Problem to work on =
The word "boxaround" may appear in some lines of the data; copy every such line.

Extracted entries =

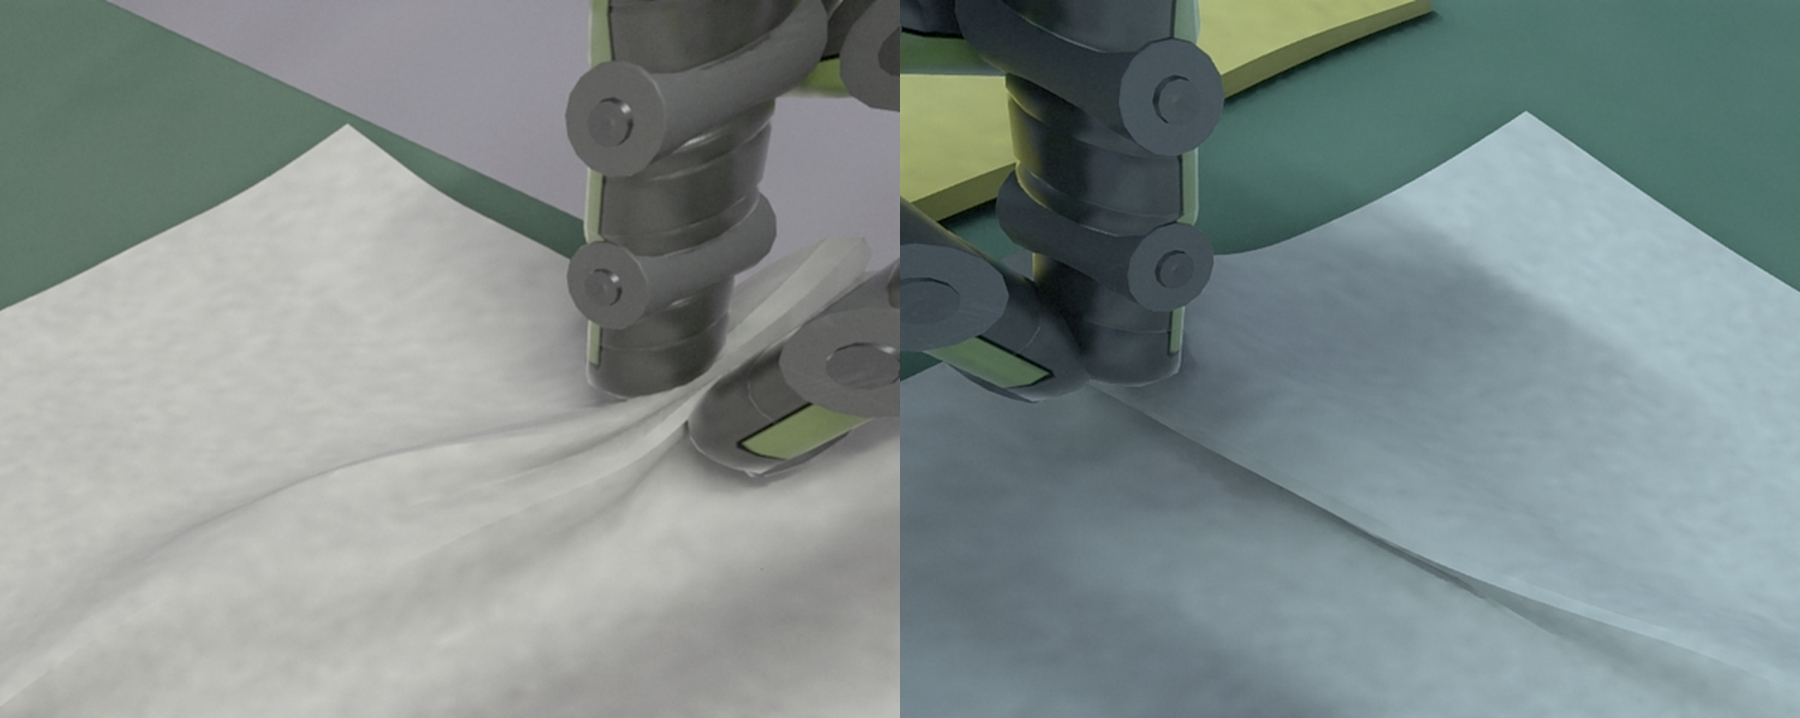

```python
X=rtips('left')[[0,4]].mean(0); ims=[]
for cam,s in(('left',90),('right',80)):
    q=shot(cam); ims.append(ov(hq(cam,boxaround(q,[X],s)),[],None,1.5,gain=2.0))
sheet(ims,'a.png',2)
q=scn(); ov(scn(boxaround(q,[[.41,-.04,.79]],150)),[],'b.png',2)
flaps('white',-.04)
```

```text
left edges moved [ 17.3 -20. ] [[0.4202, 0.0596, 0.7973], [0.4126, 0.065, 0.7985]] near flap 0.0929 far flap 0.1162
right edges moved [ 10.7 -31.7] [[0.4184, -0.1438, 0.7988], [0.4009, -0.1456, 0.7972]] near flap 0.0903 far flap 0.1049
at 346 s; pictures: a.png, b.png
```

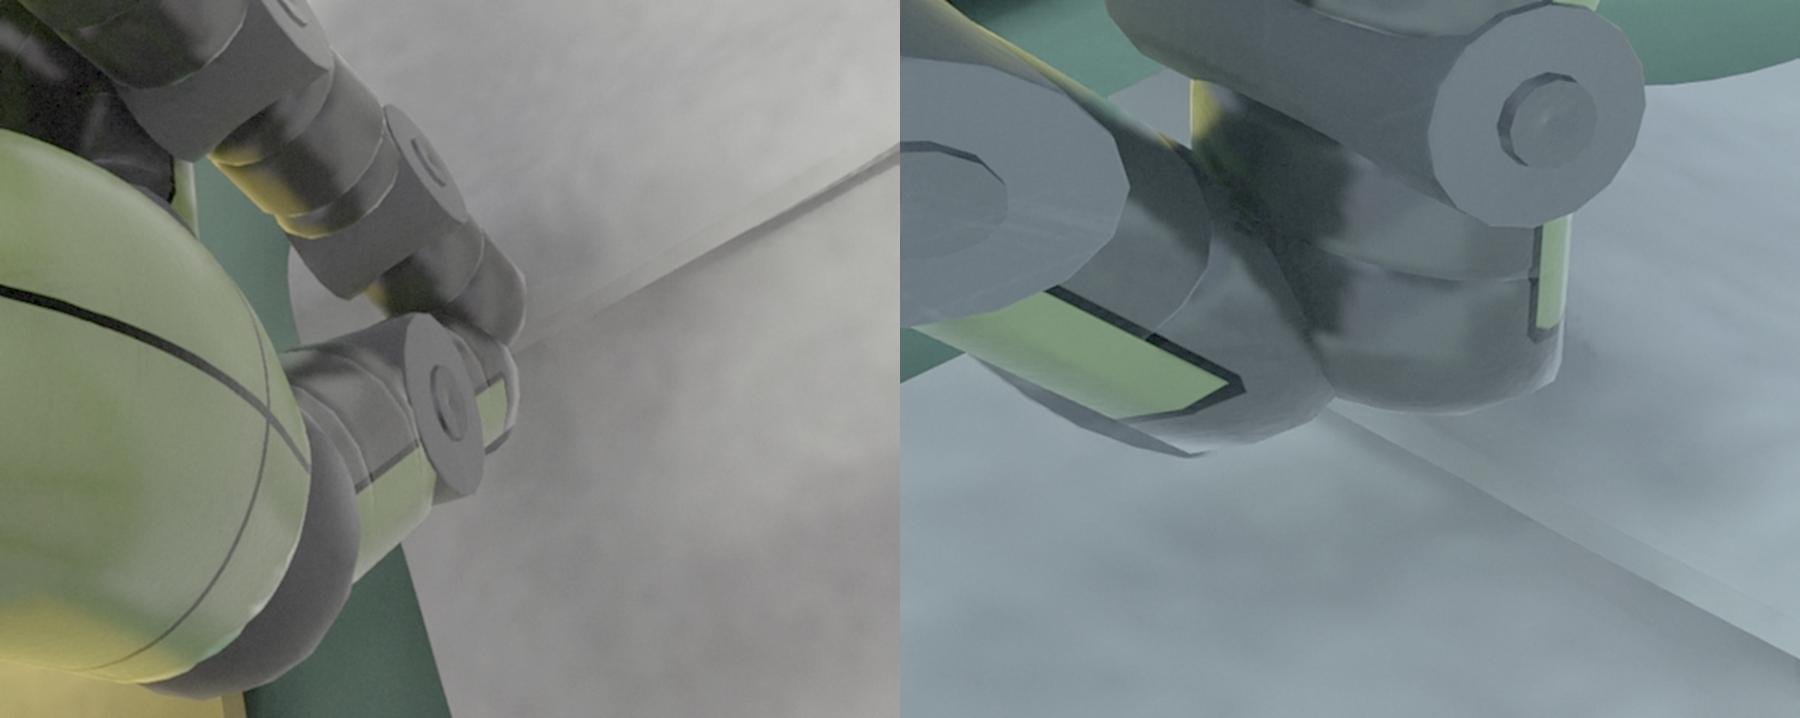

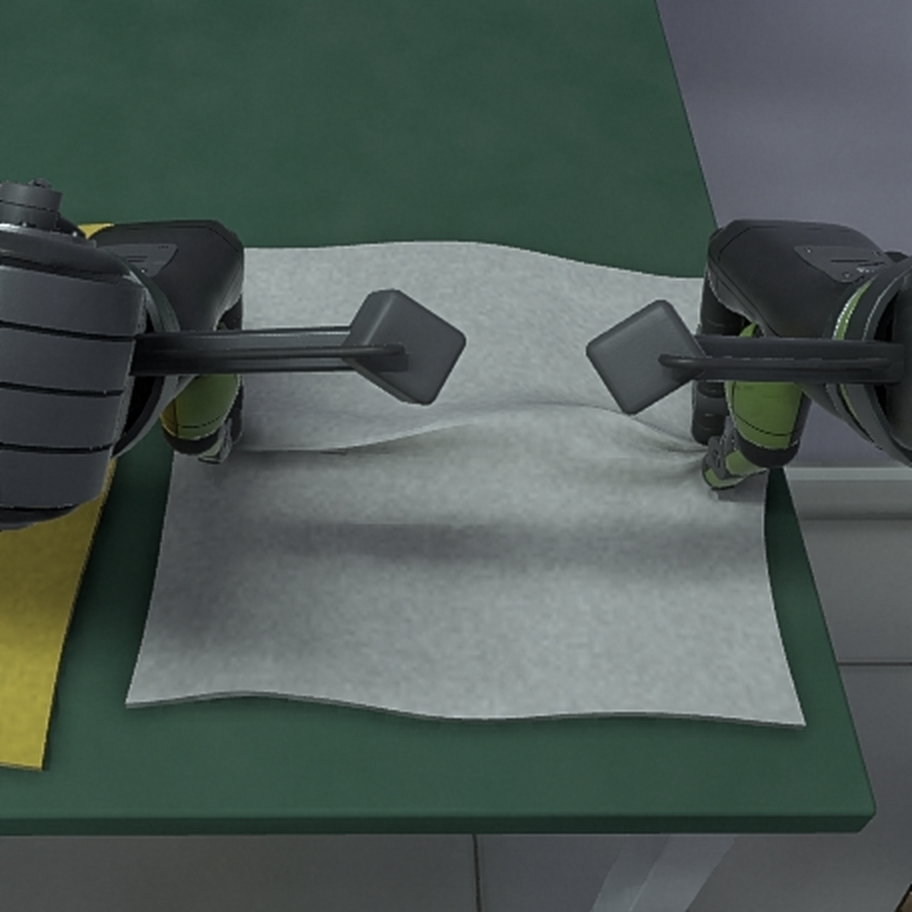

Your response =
    q=shot(cam); ims.append(ov(hq(cam,boxaround(q,[X],s)),[],None,1.5,gain=2.0))
q=scn(); ov(scn(boxaround(q,[[.41,-.04,.79]],150)),[],'b.png',2)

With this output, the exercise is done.